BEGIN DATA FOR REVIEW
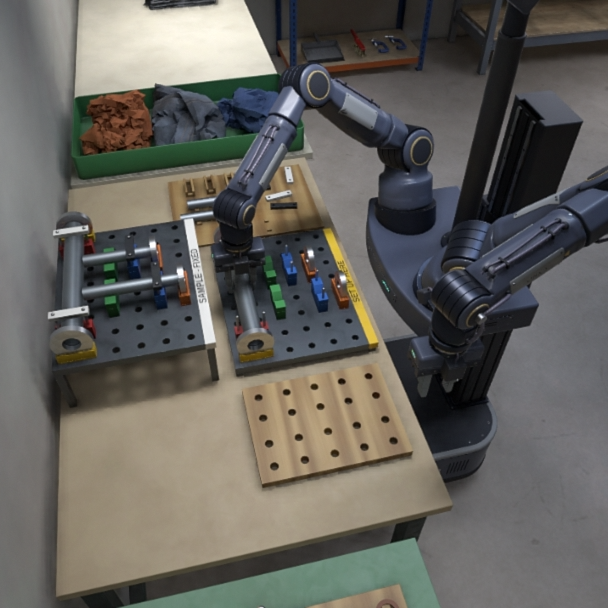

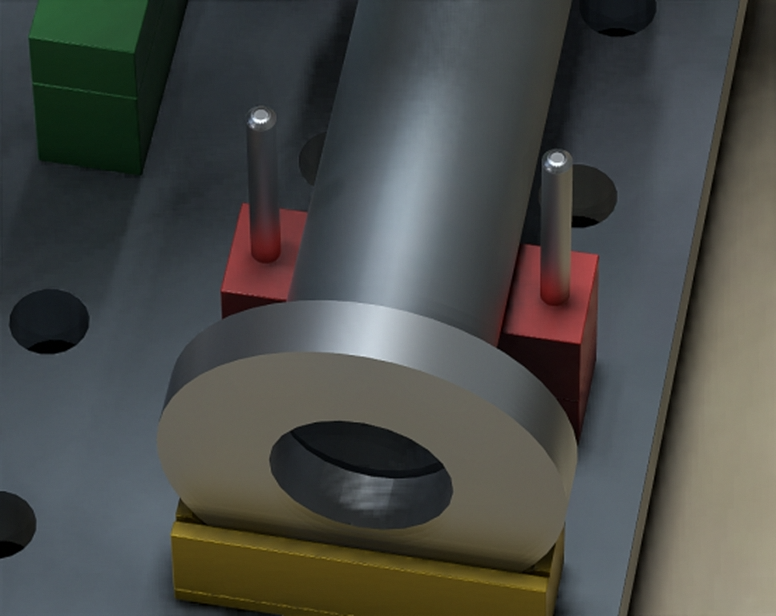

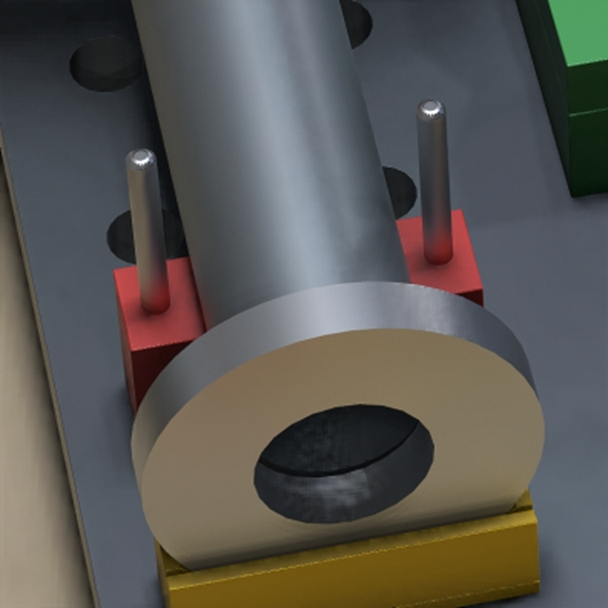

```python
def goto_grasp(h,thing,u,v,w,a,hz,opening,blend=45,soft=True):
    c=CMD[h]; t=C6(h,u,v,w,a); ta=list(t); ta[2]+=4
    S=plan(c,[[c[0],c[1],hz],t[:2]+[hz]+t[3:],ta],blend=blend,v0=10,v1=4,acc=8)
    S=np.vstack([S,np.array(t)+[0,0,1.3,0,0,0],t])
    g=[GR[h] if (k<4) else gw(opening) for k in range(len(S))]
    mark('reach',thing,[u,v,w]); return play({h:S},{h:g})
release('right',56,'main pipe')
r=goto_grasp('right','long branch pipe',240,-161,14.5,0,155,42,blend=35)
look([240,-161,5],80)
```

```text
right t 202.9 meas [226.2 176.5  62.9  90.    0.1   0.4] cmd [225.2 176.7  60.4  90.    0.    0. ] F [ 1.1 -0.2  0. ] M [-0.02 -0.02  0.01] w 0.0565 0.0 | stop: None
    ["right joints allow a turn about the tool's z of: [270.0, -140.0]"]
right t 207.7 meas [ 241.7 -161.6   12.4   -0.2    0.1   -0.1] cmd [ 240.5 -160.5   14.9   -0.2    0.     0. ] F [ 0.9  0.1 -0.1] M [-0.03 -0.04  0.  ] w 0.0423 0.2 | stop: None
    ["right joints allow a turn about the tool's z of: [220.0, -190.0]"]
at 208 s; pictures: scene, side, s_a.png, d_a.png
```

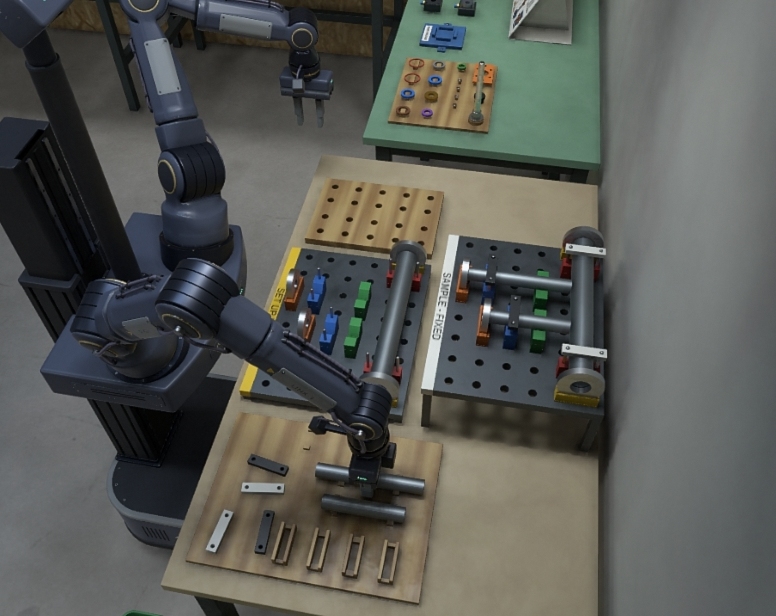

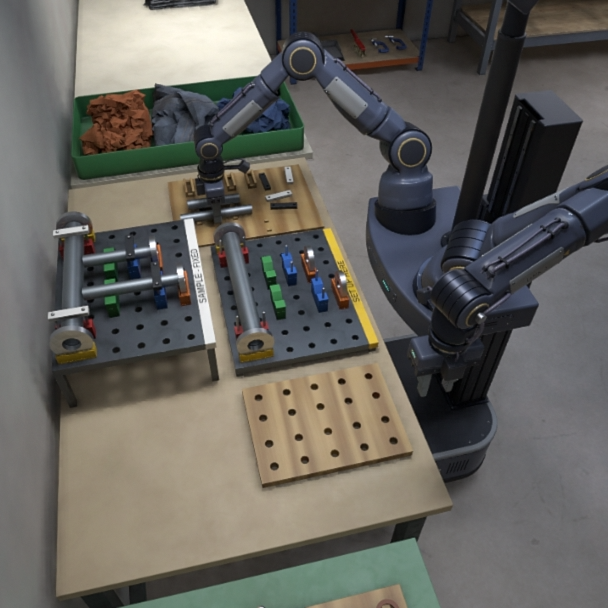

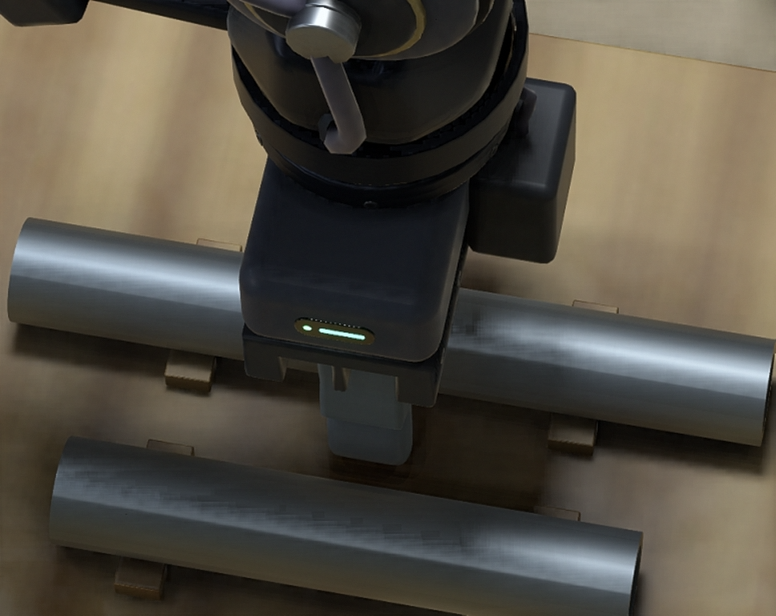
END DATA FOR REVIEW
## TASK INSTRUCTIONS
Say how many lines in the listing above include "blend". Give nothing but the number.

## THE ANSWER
3